Die gängige Meinung besagt, dass die Insel Rapa Nui, auch Osterinsel genannt, einst eine große Bevölkerung hatte, die zusammenbrach, nachdem sie über ihre Verhältnisse gelebt und die Insel ihrer Ressourcen beraubt hatte. Eine neue Studie, die meine Kollegen und ich durchgeführt haben, hat dieser Vorstellung einen weiteren Schlag versetzt, indem sie mithilfe künstlicher Intelligenz Satellitendaten von Steinhaufen auf dieser kleinen Insel mitten im Pazifischen Ozean analysierte.

Unsere Studie untersuchte Steingärten, eine Form der Subsistenzlandwirtschaft, und kam zu dem Ergebnis, dass die Insel – nur 15,3 Meilen (24,6 km) lang und 7,6 Meilen (12,3 km) an der breitesten Stelle – wahrscheinlich nie viel mehr als die etwa 3.000 Einwohner beherbergte . Im Jahr 1722 trafen sich europäische Entdecker.

Konventionelle Weisheit entstand aus Spekulationen über eine weitere Reihe von Steinstrukturen auf der Insel: die ikonischen massiven Statuen, Moai genannt, die von den Vorfahren des Rapanui-Volkes geschnitzt wurden.
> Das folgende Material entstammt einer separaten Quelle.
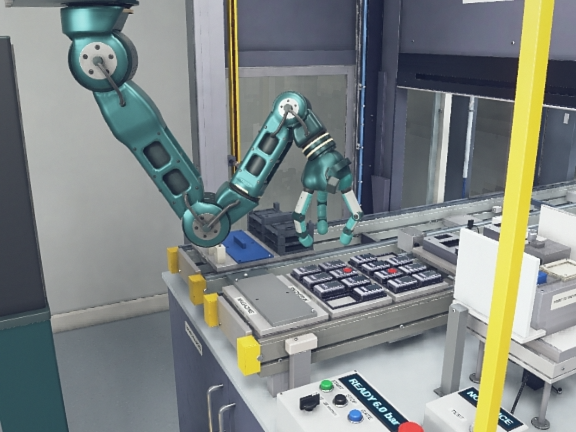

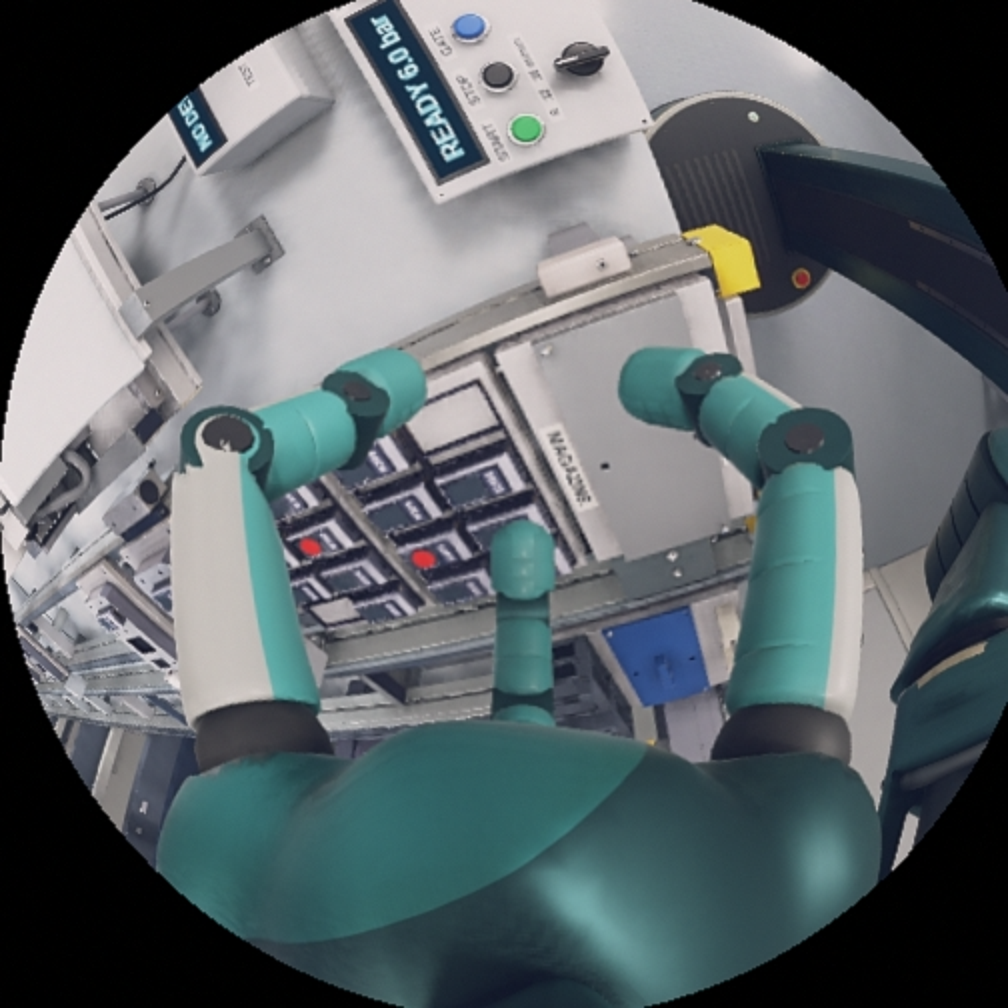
Die Statuen erreichen die Höhe eines dreistöckigen Gebäudes und wiegen bis zu 70 Tonnen. Auf der ganzen Insel gibt es fast 1.000 davon.

Für einen Archäologen bedarf das Rätsel, was die Menschen dazu veranlasst hat, so viel Zeit und Energie in die Konstruktion dieser kolossalen Figuren zu investieren, einer Erklärung. Seit 24 Jahren sind meine Kollegen und ich auf der Suche nach einem.

Einige frühe europäische Besucher vermuteten, dass die Insel einst eine viel größere Bevölkerung beherbergt haben musste, um die Anzahl und Größe der Moai zu erklären. Diese Annahme wird seit Generationen wiederholt und bildet die Grundlage einer Kollapserzählung.

Die Geschichte des Einsturzes besagt, dass die Insel einst Zehntausende Einwohner gehabt haben muss, die für die Arbeit benötigt wurden, die zum Schnitzen und Transportieren der riesigen Statuen erforderlich war. Eine solch große Bevölkerung konnte nicht ernährt werden, und letztendlich führte die Nahrungsmittelknappheit zu Hungersnöten, Krieg und sogar Kannibalismus. Infolgedessen sank die Population auf die geringe Zahl, die von frühen europäischen Entdeckern beobachtet wurde.

Große geschnitzte Steinköpfe sitzen auf einer grasbewachsenen, baumlosen Seite

Bei unseren früheren Studien über die Insel fragten sich meine Kollegen und ich: Wenn vor der Ankunft der Europäer so viele Menschen gleichzeitig auf der Insel lebten, wo sind dann die Beweise? Wir haben eine neue Studie durchgeführt, um festzustellen, ob eine so große Population möglich ist, da die Rapanui Steingärten zum Anbau eines Großteils ihrer Nahrung nutzten. Basierend auf unserer Auswertung der verfügbaren Daten gehen wir davon aus, dass es nie mehr als 3.000 bis 4.000 Menschen gab und dass diese nachhaltig auf der Insel lebten.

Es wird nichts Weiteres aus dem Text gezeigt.